December 29, 2015 at 03:21:14
I'm not on Sprint - being in the UK at present.. However my 2cents...

(I do travel to US fairlr regularly, and use a temporary SIM in my Blackberry 9700; a decent and reliable model which sadly some of their later models weren't. I got my 5s via Apple's friends 'n and family deal when 6 series arrived... and wanted a mobile/cell phone and a mini browser too. The BB 9700 is a little limited in that regard - but an excellent phone otherwise.)

The 5s works fine with current iOS. You have a 5s and it works fine. It ain't broke so why phyxe it? Mine is also unlocked and thus I'm free and able to change to a diffrerent service should I feel to. Whilst the market isn't as competiitive as the industry likes to pretend in the UK, there are differences and occasionally viable offers. Not being locked into anyone "for life..." does mean I can port my 5s to whichever at almost anytime. Most (all) cell phones are locked to a given service supplier; and in US have been "phyxed" so as to prevent them working on just "any" or all network/protocols. In the UK once a phone is unlocked it can and will work with all networks and service suppliers within its specs. It is now a UK requirement that a phone be unlocked if the owner requests it.
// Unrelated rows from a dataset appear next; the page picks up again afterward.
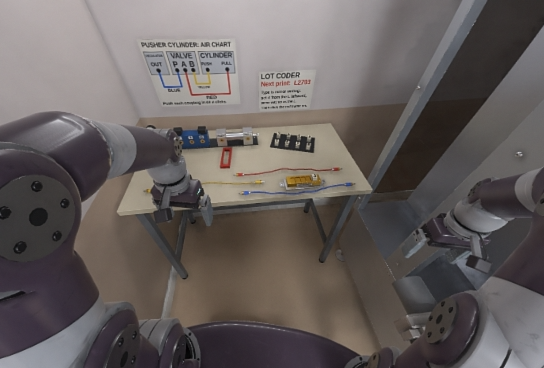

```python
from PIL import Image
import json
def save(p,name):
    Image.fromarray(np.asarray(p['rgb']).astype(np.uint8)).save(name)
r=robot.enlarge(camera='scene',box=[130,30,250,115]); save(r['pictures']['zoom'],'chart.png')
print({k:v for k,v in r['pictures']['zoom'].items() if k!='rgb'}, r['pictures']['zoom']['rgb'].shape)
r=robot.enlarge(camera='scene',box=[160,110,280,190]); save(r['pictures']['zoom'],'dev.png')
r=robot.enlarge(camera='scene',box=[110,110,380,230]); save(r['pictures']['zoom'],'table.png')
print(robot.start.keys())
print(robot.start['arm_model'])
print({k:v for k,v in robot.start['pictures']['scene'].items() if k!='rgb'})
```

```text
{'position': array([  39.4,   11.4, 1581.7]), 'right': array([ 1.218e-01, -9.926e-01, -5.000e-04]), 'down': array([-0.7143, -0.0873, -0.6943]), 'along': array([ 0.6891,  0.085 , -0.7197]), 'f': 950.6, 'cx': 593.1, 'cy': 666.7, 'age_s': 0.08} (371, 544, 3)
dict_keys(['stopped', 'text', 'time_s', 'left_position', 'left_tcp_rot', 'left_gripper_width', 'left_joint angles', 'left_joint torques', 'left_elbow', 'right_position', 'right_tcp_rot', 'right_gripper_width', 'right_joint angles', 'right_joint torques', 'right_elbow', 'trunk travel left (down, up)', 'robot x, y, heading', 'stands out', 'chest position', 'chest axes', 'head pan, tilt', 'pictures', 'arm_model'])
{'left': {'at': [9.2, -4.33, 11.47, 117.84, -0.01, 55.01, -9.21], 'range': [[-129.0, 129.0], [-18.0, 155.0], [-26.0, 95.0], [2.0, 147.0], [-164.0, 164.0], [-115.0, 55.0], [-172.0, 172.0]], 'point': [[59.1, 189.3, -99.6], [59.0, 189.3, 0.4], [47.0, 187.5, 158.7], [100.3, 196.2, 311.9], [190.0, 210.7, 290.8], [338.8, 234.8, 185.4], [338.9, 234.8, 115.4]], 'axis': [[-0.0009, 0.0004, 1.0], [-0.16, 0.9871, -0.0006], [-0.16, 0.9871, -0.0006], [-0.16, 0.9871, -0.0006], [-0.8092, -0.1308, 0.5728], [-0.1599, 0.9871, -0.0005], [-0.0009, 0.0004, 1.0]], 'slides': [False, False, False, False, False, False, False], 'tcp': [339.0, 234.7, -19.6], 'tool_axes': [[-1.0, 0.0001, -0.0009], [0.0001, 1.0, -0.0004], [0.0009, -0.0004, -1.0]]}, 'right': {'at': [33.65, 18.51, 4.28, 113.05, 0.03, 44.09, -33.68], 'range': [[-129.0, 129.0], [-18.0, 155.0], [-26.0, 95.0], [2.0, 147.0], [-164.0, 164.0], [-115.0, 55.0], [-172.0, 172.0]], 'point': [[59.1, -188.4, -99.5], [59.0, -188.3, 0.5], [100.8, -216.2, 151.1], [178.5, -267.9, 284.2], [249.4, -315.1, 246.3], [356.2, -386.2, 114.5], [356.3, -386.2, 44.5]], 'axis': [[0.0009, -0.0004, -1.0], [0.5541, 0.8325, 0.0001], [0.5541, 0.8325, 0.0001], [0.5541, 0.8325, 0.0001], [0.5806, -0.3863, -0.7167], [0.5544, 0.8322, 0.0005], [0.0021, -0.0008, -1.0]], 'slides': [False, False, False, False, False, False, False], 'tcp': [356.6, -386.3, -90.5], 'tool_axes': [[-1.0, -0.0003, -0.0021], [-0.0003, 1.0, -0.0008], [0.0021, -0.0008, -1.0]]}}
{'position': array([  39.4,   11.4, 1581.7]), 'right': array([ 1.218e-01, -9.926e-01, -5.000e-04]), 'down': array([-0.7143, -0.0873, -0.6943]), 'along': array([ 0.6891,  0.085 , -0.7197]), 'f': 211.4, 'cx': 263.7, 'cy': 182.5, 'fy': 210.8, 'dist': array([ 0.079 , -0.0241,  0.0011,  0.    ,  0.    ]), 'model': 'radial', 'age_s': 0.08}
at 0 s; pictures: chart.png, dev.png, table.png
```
The Sprint offer is essentially a locked in/tied deal? Try to leave and take the "newer" phone with you - and you can't? And presumably Sprint will repossess your current 5s as part of their new "iPhone for life deal"? Which means you won't have the freedom to go elsewhere with that iPhone were you to leave Sprint?

The current iPhones are larger than previous - and like most of the others brands (for me at least) way too big; and thus ergonomically poor when it comes to using as a phone. Fine as browser true... but first 'n foremost it's a phone? Want/need a mobile browser, get a mini tablet - iPad or otherwise?
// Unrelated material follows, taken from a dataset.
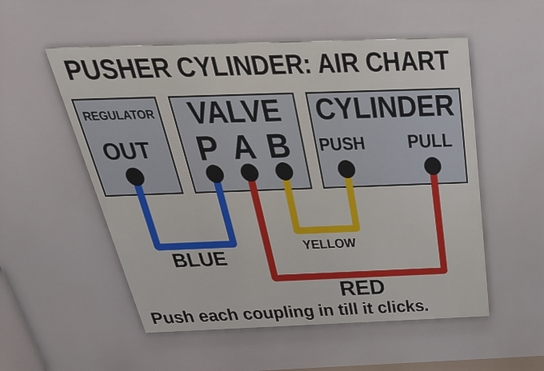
The cell phone deals in USA are by no means as good as in the UK, a rare event... The user in the US seems to more or less rope-tied to a given outfit; unable to either unlock their phone, or easily port over to another service without a lot of hassle - providing the phone hasn't been doctored/phyxed to disallow it...

I suspect there are (obligatory) changes in the pipeline in the US (Canada too perhaps?) which will in effect give the end user some control over their devices, allow easier migration to other service suppliers; and overall allow a better and cheaper range of services.

For too long the main players have been ripping off cell/mobile phone users in the US and also similarly re' broadband. They have a nice little cartel running and it may be that that is now under threat, that its power may be reduced...

Sprint's deal is likely one of several that will emerge in the near future, and whilst it look and sounds nice... it also sounds too good to be true! There is a catch somewhere in all such deals. Once they have "you" locked in, the prices will go up, as and when"they" choose, for whatever level of service you opt.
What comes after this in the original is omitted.